Rescapée de la Shoah, la sénatrice à vie italienne Liliana Segre 89 ans fait aujourd’hui la une des journaux car mise sous protection policière après qu’elle a reçu une avalanche de menaces ces dernières semaines. Nous revenons sur son histoire extraordinaire.
Une enfance heureuse
Née à Milan le 10 septembre 1930, Liliana Segre est la fille Alberto Segre et Lucia Foligno cette dernière meurt alors que Liliana n’a même pas un an.
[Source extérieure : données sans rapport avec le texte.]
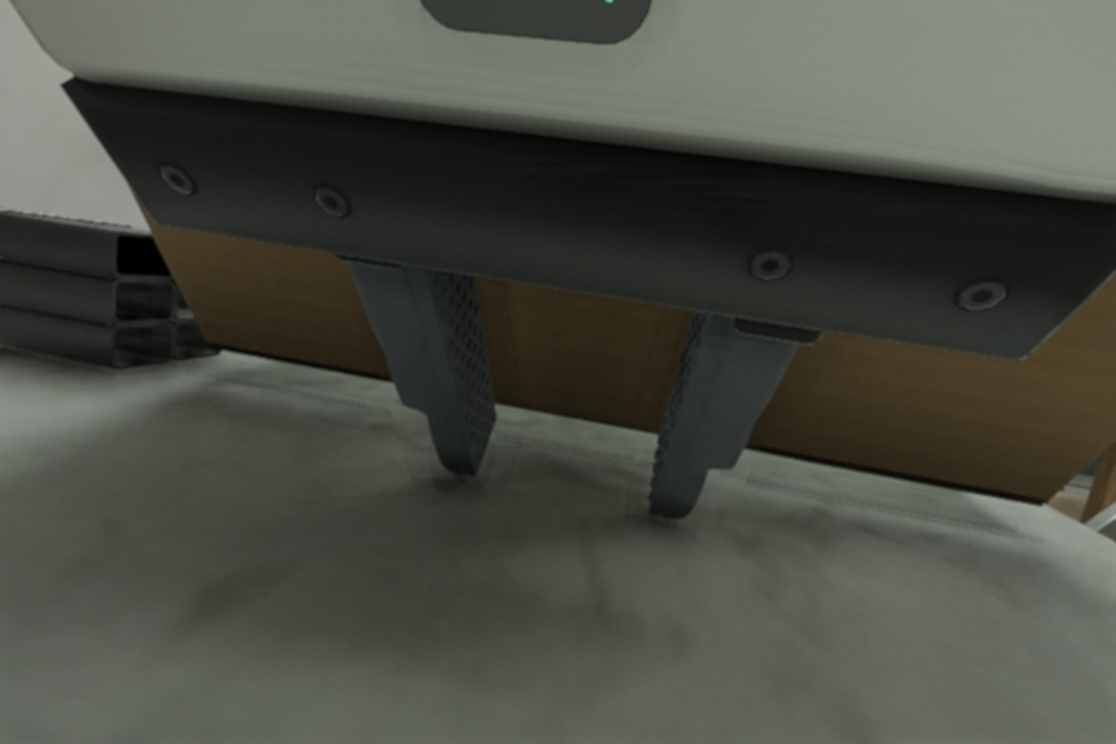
Elle vit avec son père et ses grands-parents elle raconte d’avoir eu une vie heureuse jusqu’à ses huit ans lorsqu’elle est victime des lois raciales fascistes qui l’obligent à quitter l’école primaire en septembre 1938. Elle apprend alors qu’elle est juive et que ce n’est pas bien vu.
Le 7 décembre 1943, alors que l’Allemagne nazie contrôle le nord de l’Italie, Liliana, son père et deux de ses cousins fuient en Suisse. Ils se feront cependant arrêter le lendemain matin dans le canton du Tessin et seront renvoyés en Italie où ils seront ensuite arrêtés. Le 30 janvier 1944, elle est déportée avec son père en Allemagne, à partir de la Gare de Milan-Centrale au camp de concentration de Birkenau-Auschwitz son père y mourra en avril 1944. Ses grand-parents furent également arrêtés malgré qu’ils ne se soient pas enfuis, ils seront également déportés à Auschwitz et sont tués le jour de leur arrivée dans le camp.
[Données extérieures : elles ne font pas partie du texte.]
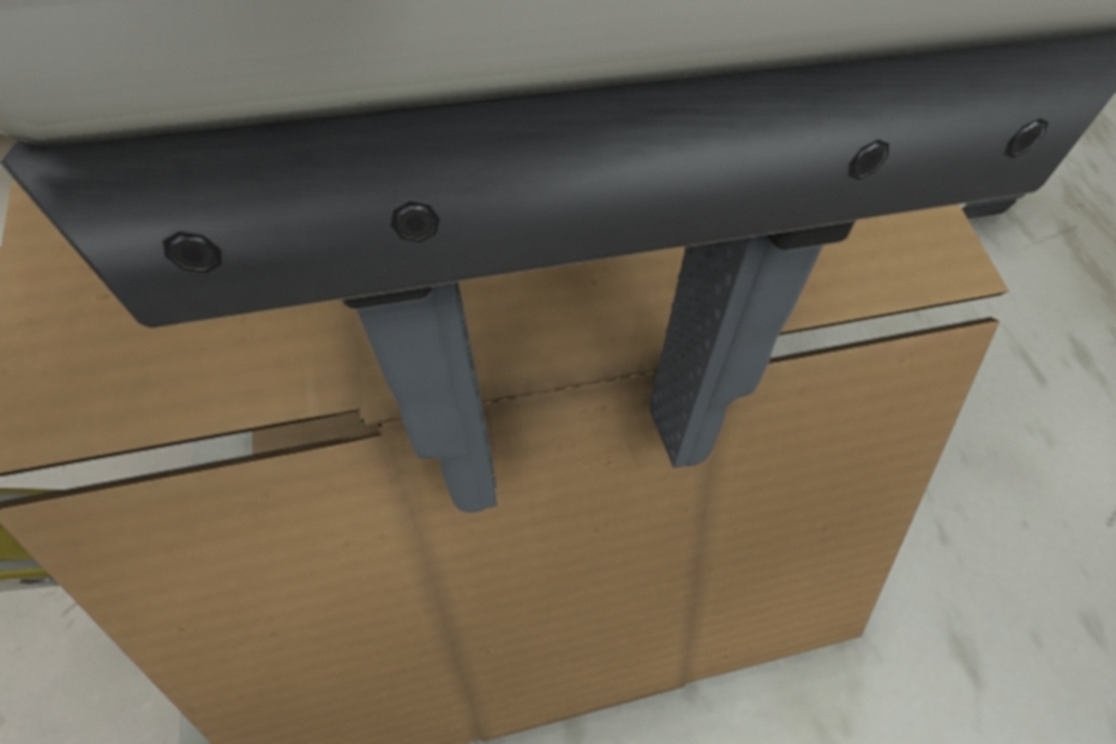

75190 c’est le numéro qui lui sera tatoué sur l’avant-bras.
C’est en janvier 1945 que les choses commencent à bouger, après avoir évacué le camp de concentration d’Auschwitz pour échapper à l’avancée de l’Armée rouge, les Nazis transférèrent 56 000 prisonniers à pied à travers la Pologne vers le nord, parmi ses prisonniers il y avait Liliana Segre. Elle doit alors affronter une des marches de la mort pour arriver au camp de femmes de Ravensbrück puis à celui de Malchow, dans le nord de l’Allemagne, elle y reste jusqu’à sa libération le 1er mai 1945 cependant elle ne rejoindra Milan qu’en août 1945.
Du silence au sénat à vie
Il faudra attendre 45 ans avant d’avoir un premier témoignage de la part de Liliana Segre sur ses années passées à Auschwitz, c’est en effet à partir de 1990 que Liliana participe à des rencontres avec les élèves des écoles milanaises, témoignant de son expérience d’ancienne déportée et elle ne s’arrêtera plus, elle portera son témoignage partout avec comme objectif de diffuser des valeurs de tolérance, d’antiracisme (elle se battra surtout pour la communauté rom italienne souvent cible de l’extreme droite italienne).
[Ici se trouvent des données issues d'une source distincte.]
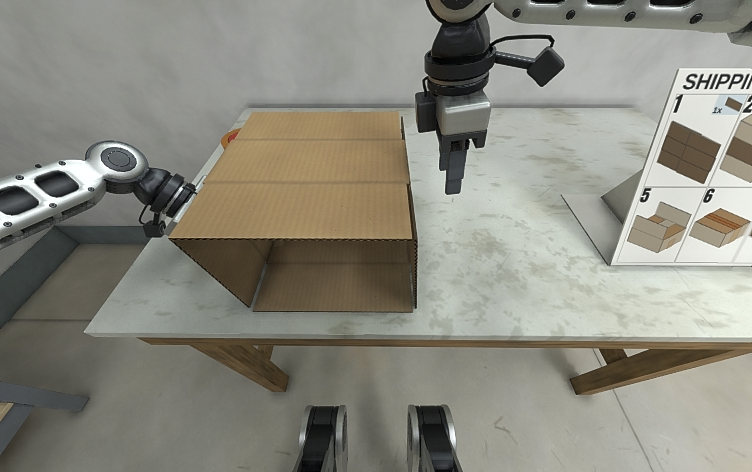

Le 19 janvier 2018, le président de la République italienne Sergio Mattarella, la nomme sénatrice à vie conformément à l’article 59 de la Constitution italienne pour rendre hommage à son histoire mais surtout pour son travail contre le racisme durant toute ses années. Cette reconnaissance est cependant amère car de nombreuses menaces commencent à arriver peu après et une enquête est ouverte par le pôle antiterroriste, les militants d’extreme droite toujours fortement présent dans la politique italienne sont généralement à la base du discours haineux contre Liliana Segre. En 2019 Liliana Segre propose au Sénat la création d’une commission pour lutter contre les phénomènes de racisme, d’antisémitisme et d’incitation à la haine et à la violence sur des bases ethniques et religieuses, cette initiative est adoptée par 151 voix pour et 98 abstentions (les abstentions sont de la droite et de l’extrême droite).
Aujourd’hui Liliane Segre continue de témoigner sa vérité et travailler contre toute discrimination mais elle est encore sous protection policière due au grand nombre de menaces à son encontre.